Wolfmother: The kick in the ass that rock needs

posted by / News / April 25, 2006

Somehow, this is just the kick in the ass that rock needs. Big hair. Tight pants. {{{Van}}} Halen leg extenders. Black Sabbath power chords. Zep-like guitar hooks. And boldly polished, Stonehenge-mystical, heavy metal theatrics. No kidding, the guys in the Sydney-based, power-trio WolfMother — Andrew Stockdale, vocals; Chris Ross, bass and keyboards; Myles Heskett; drums — come on like star students from Jack Black’s “School of Rock”. They got all the right moves. The sound is technically phantasmic and simplistically super-sonic. And the whole shebang is just wildly — and quite seriously — fun as hell. Put simply: they rock. Old school. Move over, Freddy {{{Mercury}}}, step aside Ozzy Osbourne, here comes the Wolf. —Nathan Myers


You guys hit the stage like you’ve been playing live forever.

CHRIS ROSS: We just really like doing it. If people want us to bring it, then we bring it. And if they don’t, then we do it anyway.

How’d you guys come together?

CHRIS: We’re a “friends of friends” band. I met Myles through my girlfriend who met this guy who collected vintage synths, and I met him and he lived with Myles, so then I moved in with Myles, so then I went snowboarding with this dude for a couple months and he went to school with this girl who went out with Andrew and brought him to a party at my house, and so, there you go.

So when did it turn into a band?

CHRIS: I don’t know. Myles and I have been playing with people forever. Like, ever since I met him we were always looking for people to play with and could never quite find the right people. And then, Myles was overseas and Andrew came around and we really hit it off, so when Myles came back we all started playing. Andrew had just finished uni and was trying to avoid work, as we all were.

Is he a real character off the stage or what?

CHRIS: He’s, uh, interesting offstage, but yeah, he certainly turns it on when he gets onstage, which I think is something that initially attracted us to him because he’d come over to jam and be, like, climbing up the walls and shit. So we were like, yeah, this is all right.


Yeah, where does one learn power leg kicks and microphone twirling? Seems like something straight out of a School of Rock.

CHRIS: I don’t know, maybe it’s a secret handed down through the generations. I know he’s a big Jon Spencer Fan, and Jon Spencer loves that sorta stuff. It’s certainly a spectacle to behold. But it’s gotta be done just the right amount. It’s a fine line.

It’s almost Spinal Tap-like, in a way.

CHRIS: But I think he’s doing it earnestly and honestly, as well.

You guys need pyrotechnics.

CHRIS: I KNOW!! We’re working on that. We had to leave our lighting guy behind on this tour, cause it was kinda of expensive, but he’s got his pyrotechnics license. He definitely likes to blow shit up, so it’ll be good when we can bring him.

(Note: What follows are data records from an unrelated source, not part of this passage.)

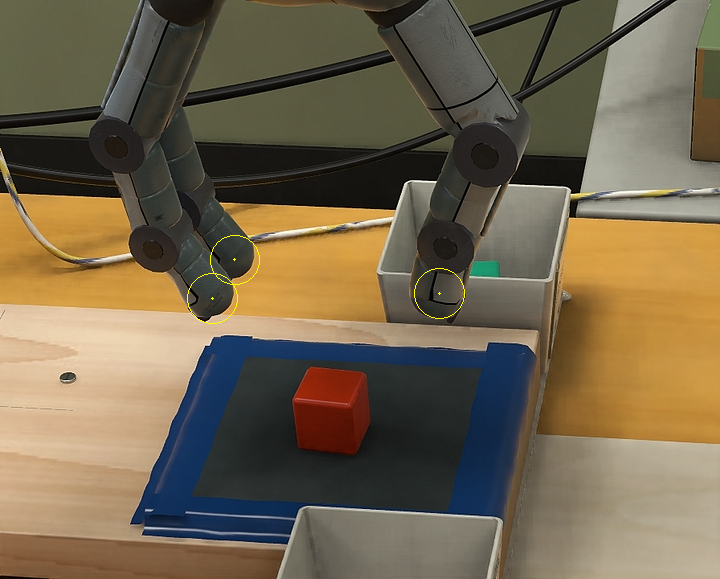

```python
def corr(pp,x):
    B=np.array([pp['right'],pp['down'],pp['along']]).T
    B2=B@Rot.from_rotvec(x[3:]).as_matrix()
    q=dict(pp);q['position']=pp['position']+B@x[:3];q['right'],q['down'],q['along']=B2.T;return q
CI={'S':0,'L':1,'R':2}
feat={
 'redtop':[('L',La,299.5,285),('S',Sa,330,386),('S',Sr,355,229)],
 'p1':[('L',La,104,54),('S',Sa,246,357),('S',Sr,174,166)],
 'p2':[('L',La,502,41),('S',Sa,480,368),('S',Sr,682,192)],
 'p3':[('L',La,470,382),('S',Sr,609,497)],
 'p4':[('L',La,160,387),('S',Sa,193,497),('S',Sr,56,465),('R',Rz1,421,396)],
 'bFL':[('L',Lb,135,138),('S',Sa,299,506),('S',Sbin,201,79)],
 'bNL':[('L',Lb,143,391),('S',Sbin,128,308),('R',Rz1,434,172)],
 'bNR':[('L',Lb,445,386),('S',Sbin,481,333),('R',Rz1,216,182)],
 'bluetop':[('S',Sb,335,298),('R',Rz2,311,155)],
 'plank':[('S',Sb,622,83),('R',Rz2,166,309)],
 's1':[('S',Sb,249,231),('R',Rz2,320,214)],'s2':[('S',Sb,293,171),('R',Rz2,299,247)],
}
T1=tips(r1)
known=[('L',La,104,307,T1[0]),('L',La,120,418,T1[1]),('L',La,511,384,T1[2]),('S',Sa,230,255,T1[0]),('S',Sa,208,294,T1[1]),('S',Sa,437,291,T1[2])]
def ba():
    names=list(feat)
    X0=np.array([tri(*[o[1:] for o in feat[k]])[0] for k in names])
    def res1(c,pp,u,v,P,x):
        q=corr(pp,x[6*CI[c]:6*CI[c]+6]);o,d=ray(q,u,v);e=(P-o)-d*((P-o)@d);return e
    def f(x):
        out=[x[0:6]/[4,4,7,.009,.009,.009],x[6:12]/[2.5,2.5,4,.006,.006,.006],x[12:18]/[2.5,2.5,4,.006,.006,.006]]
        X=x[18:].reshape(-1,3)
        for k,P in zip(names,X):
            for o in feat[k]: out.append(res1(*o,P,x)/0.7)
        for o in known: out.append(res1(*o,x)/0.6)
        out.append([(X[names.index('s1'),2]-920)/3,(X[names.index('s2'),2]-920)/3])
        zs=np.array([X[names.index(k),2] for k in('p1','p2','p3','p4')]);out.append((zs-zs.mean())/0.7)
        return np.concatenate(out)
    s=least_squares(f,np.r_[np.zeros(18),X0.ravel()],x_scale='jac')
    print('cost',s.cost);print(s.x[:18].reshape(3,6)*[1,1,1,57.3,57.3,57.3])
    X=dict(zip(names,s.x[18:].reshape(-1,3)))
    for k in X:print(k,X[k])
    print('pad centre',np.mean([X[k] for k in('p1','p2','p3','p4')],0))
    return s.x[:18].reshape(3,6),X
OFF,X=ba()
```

That would take it to the next level. A power-kick isn’t the same without a nice explosion in the background.

CHRIS: That’s right. Hey, we might use you for some artistic direction.

You guys recorded the album in LA – how was that process?

CHRIS: Recording this album was pretty hard work. We’ve spent most of our lives trying to avoid hard work, hence starting a band. Working with Sari was excellent, but we’ve never worked that hard before. But it really paid off. When we got the album we were like, “far out.” We busted a gut doing this, and to us, it really sounds like it.